Here is the second part of Chemist.net‘s guide to some of the different types of contraception available…
Contraceptive patch: The contraceptive patch is a sticky 5x5cm patch that delivers oestrogen and progestogen into the body. The patch lasts one week and a patch needs to be worn for 3 weeks, followed by a week off. The contraceptive patch works in the same way as the combined pill and when used correctly is more than 99% effective.
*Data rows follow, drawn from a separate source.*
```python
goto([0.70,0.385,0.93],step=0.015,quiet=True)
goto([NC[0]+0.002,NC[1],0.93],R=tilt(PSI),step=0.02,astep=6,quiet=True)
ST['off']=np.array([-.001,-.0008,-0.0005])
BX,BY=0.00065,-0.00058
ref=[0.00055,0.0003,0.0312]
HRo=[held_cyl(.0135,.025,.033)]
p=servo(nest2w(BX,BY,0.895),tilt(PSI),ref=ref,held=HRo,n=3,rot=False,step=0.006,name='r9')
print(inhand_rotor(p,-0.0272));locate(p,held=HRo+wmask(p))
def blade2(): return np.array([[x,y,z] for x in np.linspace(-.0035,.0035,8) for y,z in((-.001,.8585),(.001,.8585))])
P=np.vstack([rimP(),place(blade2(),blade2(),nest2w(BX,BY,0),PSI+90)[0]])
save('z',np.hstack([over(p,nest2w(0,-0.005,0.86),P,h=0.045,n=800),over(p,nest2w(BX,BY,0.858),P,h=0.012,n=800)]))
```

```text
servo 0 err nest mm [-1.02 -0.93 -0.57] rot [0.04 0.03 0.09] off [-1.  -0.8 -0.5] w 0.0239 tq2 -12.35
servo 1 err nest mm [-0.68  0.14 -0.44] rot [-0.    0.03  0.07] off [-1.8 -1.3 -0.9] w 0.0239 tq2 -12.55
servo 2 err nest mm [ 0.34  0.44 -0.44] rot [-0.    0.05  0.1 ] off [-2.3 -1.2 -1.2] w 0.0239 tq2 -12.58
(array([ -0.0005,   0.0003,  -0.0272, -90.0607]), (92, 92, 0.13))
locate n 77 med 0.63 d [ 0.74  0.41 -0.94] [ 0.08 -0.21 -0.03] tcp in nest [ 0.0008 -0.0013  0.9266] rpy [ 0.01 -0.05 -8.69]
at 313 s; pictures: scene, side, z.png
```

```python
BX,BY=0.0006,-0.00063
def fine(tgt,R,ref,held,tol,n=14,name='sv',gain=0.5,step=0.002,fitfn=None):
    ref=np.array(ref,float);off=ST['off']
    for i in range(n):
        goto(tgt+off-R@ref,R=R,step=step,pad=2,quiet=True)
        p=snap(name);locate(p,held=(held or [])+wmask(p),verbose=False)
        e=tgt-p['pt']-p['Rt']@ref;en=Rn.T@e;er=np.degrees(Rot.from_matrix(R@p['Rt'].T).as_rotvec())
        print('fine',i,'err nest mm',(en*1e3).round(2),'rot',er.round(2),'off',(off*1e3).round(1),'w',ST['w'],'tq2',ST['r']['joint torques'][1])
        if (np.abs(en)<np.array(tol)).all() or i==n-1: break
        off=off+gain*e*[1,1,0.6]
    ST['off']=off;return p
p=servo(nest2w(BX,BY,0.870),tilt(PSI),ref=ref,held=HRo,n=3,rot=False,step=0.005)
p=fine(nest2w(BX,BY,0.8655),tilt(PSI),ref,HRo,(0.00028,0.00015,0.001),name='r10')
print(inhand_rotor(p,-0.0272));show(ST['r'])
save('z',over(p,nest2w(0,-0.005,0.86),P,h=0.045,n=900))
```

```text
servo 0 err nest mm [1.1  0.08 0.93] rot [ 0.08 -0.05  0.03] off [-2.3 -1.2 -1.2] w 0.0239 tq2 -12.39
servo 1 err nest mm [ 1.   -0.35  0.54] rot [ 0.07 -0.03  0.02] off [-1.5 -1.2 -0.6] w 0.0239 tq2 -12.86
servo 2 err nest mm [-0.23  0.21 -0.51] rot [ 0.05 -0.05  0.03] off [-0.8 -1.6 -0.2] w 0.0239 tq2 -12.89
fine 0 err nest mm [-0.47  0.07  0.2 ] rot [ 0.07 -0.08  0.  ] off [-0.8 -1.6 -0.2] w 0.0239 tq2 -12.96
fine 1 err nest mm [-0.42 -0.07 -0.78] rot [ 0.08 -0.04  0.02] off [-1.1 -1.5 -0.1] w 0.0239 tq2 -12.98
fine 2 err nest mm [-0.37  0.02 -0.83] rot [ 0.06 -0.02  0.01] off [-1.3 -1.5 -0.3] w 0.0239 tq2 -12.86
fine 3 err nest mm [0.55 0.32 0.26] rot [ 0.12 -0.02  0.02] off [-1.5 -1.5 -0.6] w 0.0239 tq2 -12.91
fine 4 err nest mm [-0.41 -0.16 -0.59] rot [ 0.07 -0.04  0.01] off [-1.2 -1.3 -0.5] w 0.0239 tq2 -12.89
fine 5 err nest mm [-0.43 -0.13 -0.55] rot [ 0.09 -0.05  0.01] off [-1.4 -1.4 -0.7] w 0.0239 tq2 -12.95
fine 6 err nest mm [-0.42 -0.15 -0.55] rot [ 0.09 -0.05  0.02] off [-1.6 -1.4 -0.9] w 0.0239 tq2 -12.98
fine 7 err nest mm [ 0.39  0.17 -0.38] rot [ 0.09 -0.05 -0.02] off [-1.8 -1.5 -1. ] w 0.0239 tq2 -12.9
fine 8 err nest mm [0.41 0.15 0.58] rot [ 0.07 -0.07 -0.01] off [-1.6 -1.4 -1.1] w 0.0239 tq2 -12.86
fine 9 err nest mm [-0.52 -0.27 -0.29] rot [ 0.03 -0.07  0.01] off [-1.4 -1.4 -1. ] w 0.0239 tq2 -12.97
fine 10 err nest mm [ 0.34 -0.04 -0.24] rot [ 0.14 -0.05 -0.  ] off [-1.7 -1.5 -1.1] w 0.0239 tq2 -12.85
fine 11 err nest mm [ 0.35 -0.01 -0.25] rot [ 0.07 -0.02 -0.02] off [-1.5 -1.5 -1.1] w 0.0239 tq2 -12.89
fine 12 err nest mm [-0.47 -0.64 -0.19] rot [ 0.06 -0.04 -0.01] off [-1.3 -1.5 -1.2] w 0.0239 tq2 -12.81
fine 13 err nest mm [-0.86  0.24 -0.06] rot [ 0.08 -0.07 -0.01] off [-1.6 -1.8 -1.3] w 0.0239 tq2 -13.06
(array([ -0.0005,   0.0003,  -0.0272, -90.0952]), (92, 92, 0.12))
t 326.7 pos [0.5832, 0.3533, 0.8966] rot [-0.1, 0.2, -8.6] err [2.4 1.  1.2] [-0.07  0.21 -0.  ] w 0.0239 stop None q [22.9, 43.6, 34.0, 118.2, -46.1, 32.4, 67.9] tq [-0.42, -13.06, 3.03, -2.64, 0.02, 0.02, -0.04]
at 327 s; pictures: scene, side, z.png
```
Diaphragms and Caps: Diaphragms and Caps are inserted into the vagina before sex, in order to prevent sperm from entering the womb. These methods need to be used with spermicide and they must be left in the place for at least 6 hours after sex. After use they can be taken out and washed as they are reusable. They need to be fitted by a trained nurse or doctor. Diaphragms and Caps are 92-96% effective.
Progestogen only pill (also known as POP or mini pill) : The progestogen only pill has to be taken every day within a specific three-hour time frame. This pill works by thickening the mucus in the cervix, which stops sperm from reaching an egg. It also thins the lining of the womb so that eggs are unable to implant there. In some women, it can also stop ovulation. It can be up to 99% effective when taken correctly.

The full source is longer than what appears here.